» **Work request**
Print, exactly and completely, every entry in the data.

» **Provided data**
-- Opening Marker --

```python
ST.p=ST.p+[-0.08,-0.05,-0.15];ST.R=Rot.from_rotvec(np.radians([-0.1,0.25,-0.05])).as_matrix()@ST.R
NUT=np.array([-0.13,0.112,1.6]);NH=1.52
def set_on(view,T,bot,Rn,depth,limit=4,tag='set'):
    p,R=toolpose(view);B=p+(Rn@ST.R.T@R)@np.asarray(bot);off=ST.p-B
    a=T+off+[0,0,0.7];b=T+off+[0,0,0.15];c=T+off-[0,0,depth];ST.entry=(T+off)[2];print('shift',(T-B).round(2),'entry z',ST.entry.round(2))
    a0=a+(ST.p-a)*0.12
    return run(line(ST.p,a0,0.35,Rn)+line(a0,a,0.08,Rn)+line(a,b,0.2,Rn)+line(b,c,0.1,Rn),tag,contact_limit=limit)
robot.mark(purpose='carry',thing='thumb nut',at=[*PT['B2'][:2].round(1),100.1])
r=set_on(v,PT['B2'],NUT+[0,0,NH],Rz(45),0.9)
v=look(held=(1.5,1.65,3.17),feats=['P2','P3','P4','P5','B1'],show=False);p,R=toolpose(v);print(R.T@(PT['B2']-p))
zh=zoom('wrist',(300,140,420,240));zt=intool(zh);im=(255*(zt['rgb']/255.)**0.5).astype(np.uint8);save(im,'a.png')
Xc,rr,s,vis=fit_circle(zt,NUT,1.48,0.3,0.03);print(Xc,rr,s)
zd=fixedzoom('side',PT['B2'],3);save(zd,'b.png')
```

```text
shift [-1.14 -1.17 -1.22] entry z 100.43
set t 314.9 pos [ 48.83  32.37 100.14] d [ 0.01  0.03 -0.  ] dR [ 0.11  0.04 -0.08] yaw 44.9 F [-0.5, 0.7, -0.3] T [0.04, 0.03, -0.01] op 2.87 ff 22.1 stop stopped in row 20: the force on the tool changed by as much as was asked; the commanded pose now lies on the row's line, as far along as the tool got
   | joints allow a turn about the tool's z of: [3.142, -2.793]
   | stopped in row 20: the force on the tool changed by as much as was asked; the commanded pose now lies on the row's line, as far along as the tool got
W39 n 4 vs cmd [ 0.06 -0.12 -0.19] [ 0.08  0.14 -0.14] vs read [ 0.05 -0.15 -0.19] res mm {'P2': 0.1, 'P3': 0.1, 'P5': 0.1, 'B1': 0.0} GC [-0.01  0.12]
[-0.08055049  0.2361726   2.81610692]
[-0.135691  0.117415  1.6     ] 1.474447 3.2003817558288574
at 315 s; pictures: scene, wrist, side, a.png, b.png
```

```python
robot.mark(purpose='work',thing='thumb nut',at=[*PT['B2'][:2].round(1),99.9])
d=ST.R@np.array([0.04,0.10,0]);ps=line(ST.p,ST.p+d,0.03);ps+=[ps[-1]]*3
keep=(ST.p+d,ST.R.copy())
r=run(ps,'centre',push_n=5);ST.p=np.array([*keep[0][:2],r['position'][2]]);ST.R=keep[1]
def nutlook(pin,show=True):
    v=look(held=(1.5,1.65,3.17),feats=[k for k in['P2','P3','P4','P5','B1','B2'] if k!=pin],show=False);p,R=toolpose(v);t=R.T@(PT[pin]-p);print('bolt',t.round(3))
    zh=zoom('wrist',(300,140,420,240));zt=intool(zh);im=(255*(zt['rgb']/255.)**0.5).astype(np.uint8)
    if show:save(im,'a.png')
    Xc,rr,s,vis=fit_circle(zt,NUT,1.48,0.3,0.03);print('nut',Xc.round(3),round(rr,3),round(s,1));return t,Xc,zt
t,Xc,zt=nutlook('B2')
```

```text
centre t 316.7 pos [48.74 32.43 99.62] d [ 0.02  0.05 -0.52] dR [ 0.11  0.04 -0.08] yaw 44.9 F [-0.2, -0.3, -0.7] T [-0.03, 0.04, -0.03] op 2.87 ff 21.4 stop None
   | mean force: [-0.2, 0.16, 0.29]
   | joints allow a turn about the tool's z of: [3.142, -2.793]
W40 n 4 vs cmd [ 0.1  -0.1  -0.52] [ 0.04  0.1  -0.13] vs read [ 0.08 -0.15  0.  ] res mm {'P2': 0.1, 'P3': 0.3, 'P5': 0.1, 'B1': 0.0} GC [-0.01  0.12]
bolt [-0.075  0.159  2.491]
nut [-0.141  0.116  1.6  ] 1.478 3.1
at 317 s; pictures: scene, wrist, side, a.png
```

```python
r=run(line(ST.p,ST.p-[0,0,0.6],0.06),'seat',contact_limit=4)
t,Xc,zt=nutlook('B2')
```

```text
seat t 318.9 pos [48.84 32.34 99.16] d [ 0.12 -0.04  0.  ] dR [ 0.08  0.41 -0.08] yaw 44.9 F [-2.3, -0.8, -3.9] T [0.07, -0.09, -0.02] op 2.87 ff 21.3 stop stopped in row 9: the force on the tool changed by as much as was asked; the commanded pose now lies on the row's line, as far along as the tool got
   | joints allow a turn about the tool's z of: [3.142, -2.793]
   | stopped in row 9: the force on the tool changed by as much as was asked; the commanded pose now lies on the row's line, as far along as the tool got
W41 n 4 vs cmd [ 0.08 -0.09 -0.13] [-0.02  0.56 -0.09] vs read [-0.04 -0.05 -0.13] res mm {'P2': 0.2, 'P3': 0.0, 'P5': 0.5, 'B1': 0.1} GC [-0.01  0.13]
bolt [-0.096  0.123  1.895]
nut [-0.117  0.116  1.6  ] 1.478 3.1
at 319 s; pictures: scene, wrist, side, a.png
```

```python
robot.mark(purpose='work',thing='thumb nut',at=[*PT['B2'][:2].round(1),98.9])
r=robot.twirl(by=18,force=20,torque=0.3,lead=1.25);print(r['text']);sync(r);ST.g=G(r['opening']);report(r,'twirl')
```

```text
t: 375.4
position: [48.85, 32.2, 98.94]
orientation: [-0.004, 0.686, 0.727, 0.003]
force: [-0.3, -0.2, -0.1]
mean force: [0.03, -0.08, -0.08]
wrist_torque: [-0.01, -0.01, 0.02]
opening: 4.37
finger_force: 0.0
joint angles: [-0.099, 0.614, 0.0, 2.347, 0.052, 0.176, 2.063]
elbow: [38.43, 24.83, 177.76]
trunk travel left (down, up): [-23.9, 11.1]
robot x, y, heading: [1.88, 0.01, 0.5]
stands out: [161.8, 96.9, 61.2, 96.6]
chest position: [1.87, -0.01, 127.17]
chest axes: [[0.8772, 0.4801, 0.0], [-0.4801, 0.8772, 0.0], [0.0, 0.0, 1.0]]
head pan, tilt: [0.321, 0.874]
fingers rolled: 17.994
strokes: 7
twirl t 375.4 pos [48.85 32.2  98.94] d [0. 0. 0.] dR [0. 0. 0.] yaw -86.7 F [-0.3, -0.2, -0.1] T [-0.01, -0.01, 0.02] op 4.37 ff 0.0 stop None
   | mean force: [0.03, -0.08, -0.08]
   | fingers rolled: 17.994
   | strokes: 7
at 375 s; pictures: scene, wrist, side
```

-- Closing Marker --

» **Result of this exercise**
```python
ST.p=ST.p+[-0.08,-0.05,-0.15];ST.R=Rot.from_rotvec(np.radians([-0.1,0.25,-0.05])).as_matrix()@ST.R
NUT=np.array([-0.13,0.112,1.6]);NH=1.52
def set_on(view,T,bot,Rn,depth,limit=4,tag='set'):
    p,R=toolpose(view);B=p+(Rn@ST.R.T@R)@np.asarray(bot);off=ST.p-B
    a=T+off+[0,0,0.7];b=T+off+[0,0,0.15];c=T+off-[0,0,depth];ST.entry=(T+off)[2];print('shift',(T-B).round(2),'entry z',ST.entry.round(2))
    a0=a+(ST.p-a)*0.12
    return run(line(ST.p,a0,0.35,Rn)+line(a0,a,0.08,Rn)+line(a,b,0.2,Rn)+line(b,c,0.1,Rn),tag,contact_limit=limit)
robot.mark(purpose='carry',thing='thumb nut',at=[*PT['B2'][:2].round(1),100.1])
r=set_on(v,PT['B2'],NUT+[0,0,NH],Rz(45),0.9)
v=look(held=(1.5,1.65,3.17),feats=['P2','P3','P4','P5','B1'],show=False);p,R=toolpose(v);print(R.T@(PT['B2']-p))
zh=zoom('wrist',(300,140,420,240));zt=intool(zh);im=(255*(zt['rgb']/255.)**0.5).astype(np.uint8);save(im,'a.png')
Xc,rr,s,vis=fit_circle(zt,NUT,1.48,0.3,0.03);print(Xc,rr,s)
zd=fixedzoom('side',PT['B2'],3);save(zd,'b.png')
```

```text
shift [-1.14 -1.17 -1.22] entry z 100.43
set t 314.9 pos [ 48.83  32.37 100.14] d [ 0.01  0.03 -0.  ] dR [ 0.11  0.04 -0.08] yaw 44.9 F [-0.5, 0.7, -0.3] T [0.04, 0.03, -0.01] op 2.87 ff 22.1 stop stopped in row 20: the force on the tool changed by as much as was asked; the commanded pose now lies on the row's line, as far along as the tool got
   | joints allow a turn about the tool's z of: [3.142, -2.793]
   | stopped in row 20: the force on the tool changed by as much as was asked; the commanded pose now lies on the row's line, as far along as the tool got
W39 n 4 vs cmd [ 0.06 -0.12 -0.19] [ 0.08  0.14 -0.14] vs read [ 0.05 -0.15 -0.19] res mm {'P2': 0.1, 'P3': 0.1, 'P5': 0.1, 'B1': 0.0} GC [-0.01  0.12]
[-0.08055049  0.2361726   2.81610692]
[-0.135691  0.117415  1.6     ] 1.474447 3.2003817558288574
at 315 s; pictures: scene, wrist, side, a.png, b.png
```

```python
robot.mark(purpose='work',thing='thumb nut',at=[*PT['B2'][:2].round(1),99.9])
d=ST.R@np.array([0.04,0.10,0]);ps=line(ST.p,ST.p+d,0.03);ps+=[ps[-1]]*3
keep=(ST.p+d,ST.R.copy())
r=run(ps,'centre',push_n=5);ST.p=np.array([*keep[0][:2],r['position'][2]]);ST.R=keep[1]
def nutlook(pin,show=True):
    v=look(held=(1.5,1.65,3.17),feats=[k for k in['P2','P3','P4','P5','B1','B2'] if k!=pin],show=False);p,R=toolpose(v);t=R.T@(PT[pin]-p);print('bolt',t.round(3))
    zh=zoom('wrist',(300,140,420,240));zt=intool(zh);im=(255*(zt['rgb']/255.)**0.5).astype(np.uint8)
    if show:save(im,'a.png')
    Xc,rr,s,vis=fit_circle(zt,NUT,1.48,0.3,0.03);print('nut',Xc.round(3),round(rr,3),round(s,1));return t,Xc,zt
t,Xc,zt=nutlook('B2')
```

```text
centre t 316.7 pos [48.74 32.43 99.62] d [ 0.02  0.05 -0.52] dR [ 0.11  0.04 -0.08] yaw 44.9 F [-0.2, -0.3, -0.7] T [-0.03, 0.04, -0.03] op 2.87 ff 21.4 stop None
   | mean force: [-0.2, 0.16, 0.29]
   | joints allow a turn about the tool's z of: [3.142, -2.793]
W40 n 4 vs cmd [ 0.1  -0.1  -0.52] [ 0.04  0.1  -0.13] vs read [ 0.08 -0.15  0.  ] res mm {'P2': 0.1, 'P3': 0.3, 'P5': 0.1, 'B1': 0.0} GC [-0.01  0.12]
bolt [-0.075  0.159  2.491]
nut [-0.141  0.116  1.6  ] 1.478 3.1
at 317 s; pictures: scene, wrist, side, a.png
```

```python
r=run(line(ST.p,ST.p-[0,0,0.6],0.06),'seat',contact_limit=4)
t,Xc,zt=nutlook('B2')
```

```text
seat t 318.9 pos [48.84 32.34 99.16] d [ 0.12 -0.04  0.  ] dR [ 0.08  0.41 -0.08] yaw 44.9 F [-2.3, -0.8, -3.9] T [0.07, -0.09, -0.02] op 2.87 ff 21.3 stop stopped in row 9: the force on the tool changed by as much as was asked; the commanded pose now lies on the row's line, as far along as the tool got
   | joints allow a turn about the tool's z of: [3.142, -2.793]
   | stopped in row 9: the force on the tool changed by as much as was asked; the commanded pose now lies on the row's line, as far along as the tool got
W41 n 4 vs cmd [ 0.08 -0.09 -0.13] [-0.02  0.56 -0.09] vs read [-0.04 -0.05 -0.13] res mm {'P2': 0.2, 'P3': 0.0, 'P5': 0.5, 'B1': 0.1} GC [-0.01  0.13]
bolt [-0.096  0.123  1.895]
nut [-0.117  0.116  1.6  ] 1.478 3.1
at 319 s; pictures: scene, wrist, side, a.png
```

```python
robot.mark(purpose='work',thing='thumb nut',at=[*PT['B2'][:2].round(1),98.9])
r=robot.twirl(by=18,force=20,torque=0.3,lead=1.25);print(r['text']);sync(r);ST.g=G(r['opening']);report(r,'twirl')
```

```text
t: 375.4
position: [48.85, 32.2, 98.94]
orientation: [-0.004, 0.686, 0.727, 0.003]
force: [-0.3, -0.2, -0.1]
mean force: [0.03, -0.08, -0.08]
wrist_torque: [-0.01, -0.01, 0.02]
opening: 4.37
finger_force: 0.0
joint angles: [-0.099, 0.614, 0.0, 2.347, 0.052, 0.176, 2.063]
elbow: [38.43, 24.83, 177.76]
trunk travel left (down, up): [-23.9, 11.1]
robot x, y, heading: [1.88, 0.01, 0.5]
stands out: [161.8, 96.9, 61.2, 96.6]
chest position: [1.87, -0.01, 127.17]
chest axes: [[0.8772, 0.4801, 0.0], [-0.4801, 0.8772, 0.0], [0.0, 0.0, 1.0]]
head pan, tilt: [0.321, 0.874]
fingers rolled: 17.994
strokes: 7
twirl t 375.4 pos [48.85 32.2  98.94] d [0. 0. 0.] dR [0. 0. 0.] yaw -86.7 F [-0.3, -0.2, -0.1] T [-0.01, -0.01, 0.02] op 4.37 ff 0.0 stop None
   | mean force: [0.03, -0.08, -0.08]
   | fingers rolled: 17.994
   | strokes: 7
at 375 s; pictures: scene, wrist, side
```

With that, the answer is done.